Canadian Forces Air Command officer

Lieutenant-General Eric A. "Rick" Findley, CMM, MSC, CD (born 1950) is a retired general of the Canadian Forces Air Command and was the Deputy Commander of the North American Aerospace Defense Command (NORAD) from July 2003 through August 2007.

==Early life and career==
Findley was born in Ottawa, Ontario, in 1950.

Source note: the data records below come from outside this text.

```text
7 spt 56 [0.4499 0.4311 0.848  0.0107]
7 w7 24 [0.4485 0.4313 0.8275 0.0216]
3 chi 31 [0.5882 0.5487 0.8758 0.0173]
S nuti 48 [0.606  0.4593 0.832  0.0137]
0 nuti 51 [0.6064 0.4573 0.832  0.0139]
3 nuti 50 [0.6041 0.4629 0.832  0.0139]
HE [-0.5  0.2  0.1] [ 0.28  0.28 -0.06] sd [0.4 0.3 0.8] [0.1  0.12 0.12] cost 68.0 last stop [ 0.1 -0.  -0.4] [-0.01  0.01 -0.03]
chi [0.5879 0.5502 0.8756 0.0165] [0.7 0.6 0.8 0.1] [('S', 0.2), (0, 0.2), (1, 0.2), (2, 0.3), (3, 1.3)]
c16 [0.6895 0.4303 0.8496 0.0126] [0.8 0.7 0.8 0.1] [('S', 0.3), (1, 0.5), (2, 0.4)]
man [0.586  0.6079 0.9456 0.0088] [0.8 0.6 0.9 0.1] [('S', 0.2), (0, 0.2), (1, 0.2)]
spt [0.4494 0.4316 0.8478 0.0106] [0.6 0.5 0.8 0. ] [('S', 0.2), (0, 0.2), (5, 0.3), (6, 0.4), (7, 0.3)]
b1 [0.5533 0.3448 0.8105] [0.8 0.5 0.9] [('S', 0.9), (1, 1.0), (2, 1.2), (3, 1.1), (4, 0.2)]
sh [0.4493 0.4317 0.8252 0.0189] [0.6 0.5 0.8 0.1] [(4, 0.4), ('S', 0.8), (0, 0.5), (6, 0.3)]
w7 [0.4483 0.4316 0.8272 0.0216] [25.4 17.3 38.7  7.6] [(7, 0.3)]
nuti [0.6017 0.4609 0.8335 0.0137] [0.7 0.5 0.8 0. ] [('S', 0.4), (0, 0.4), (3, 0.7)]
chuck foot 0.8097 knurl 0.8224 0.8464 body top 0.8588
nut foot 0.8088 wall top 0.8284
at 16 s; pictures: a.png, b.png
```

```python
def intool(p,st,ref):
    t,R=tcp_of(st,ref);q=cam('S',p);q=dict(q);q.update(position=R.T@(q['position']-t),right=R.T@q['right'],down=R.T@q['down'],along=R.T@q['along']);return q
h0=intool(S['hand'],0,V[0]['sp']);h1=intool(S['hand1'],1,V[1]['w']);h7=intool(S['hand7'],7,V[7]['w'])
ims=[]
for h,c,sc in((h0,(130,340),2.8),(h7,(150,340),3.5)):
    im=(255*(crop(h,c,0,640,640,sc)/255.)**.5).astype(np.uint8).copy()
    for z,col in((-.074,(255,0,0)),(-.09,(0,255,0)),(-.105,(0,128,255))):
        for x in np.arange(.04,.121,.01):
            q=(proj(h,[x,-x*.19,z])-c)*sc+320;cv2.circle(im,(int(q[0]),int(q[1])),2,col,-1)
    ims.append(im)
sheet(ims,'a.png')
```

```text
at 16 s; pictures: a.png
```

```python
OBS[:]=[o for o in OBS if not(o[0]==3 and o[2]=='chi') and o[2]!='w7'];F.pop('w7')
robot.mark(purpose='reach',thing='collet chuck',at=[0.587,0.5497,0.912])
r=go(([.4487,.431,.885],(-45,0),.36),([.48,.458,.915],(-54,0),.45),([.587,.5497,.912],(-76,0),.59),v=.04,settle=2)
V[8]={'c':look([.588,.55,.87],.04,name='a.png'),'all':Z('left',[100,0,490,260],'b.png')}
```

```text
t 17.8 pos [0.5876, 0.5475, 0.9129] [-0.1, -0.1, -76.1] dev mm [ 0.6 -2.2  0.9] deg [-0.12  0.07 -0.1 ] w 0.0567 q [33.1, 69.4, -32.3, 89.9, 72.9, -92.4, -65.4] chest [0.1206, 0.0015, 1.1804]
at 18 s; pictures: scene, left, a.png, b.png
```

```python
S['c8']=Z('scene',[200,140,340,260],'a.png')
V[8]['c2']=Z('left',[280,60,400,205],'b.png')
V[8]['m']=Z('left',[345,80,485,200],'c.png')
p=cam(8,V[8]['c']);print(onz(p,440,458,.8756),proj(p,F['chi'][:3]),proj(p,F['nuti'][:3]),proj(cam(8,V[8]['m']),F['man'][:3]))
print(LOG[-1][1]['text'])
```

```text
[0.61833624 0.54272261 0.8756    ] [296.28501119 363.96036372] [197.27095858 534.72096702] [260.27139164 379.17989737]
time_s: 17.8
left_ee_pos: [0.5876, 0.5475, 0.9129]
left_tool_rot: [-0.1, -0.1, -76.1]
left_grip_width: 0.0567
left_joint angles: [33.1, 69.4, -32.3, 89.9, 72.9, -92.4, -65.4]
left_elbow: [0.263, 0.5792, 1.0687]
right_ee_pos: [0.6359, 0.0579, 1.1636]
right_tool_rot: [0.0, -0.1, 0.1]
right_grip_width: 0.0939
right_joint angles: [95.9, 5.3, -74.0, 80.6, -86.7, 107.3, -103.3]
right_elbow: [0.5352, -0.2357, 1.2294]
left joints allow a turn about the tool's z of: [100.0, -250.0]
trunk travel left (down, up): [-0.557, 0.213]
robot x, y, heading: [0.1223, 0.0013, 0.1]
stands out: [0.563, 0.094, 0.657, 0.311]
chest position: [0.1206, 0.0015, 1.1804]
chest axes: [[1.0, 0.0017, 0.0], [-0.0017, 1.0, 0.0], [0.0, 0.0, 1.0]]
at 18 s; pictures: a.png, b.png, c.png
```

He entered the Canadian Forces in 1968 and was trained as a pilot. He flew with the 408 Tactical Helicopter Squadron, (CFB Edmonton); No. 444 Squadron RCAF (CFB Lahr); No. 403 Squadron RCAF (CFB Gagetown), and commanded the No. 427 Squadron RCAF (CFB Petawawa). During peacekeeping operations, he commanded and flew with United Nations (UN) and Multinational Force and Observer (MFO) aviation units in the Sinai, Central America, and Haiti. The logbook reflects over 4600 flying hours, primarily in helicopters. He has commanded at the flight, squadron (427 Squadron), and wing level (7 Wing/CFB Ottawa). He has commanded two Canadian peacekeeping contingents, and served as Chief of Staff for the MFO.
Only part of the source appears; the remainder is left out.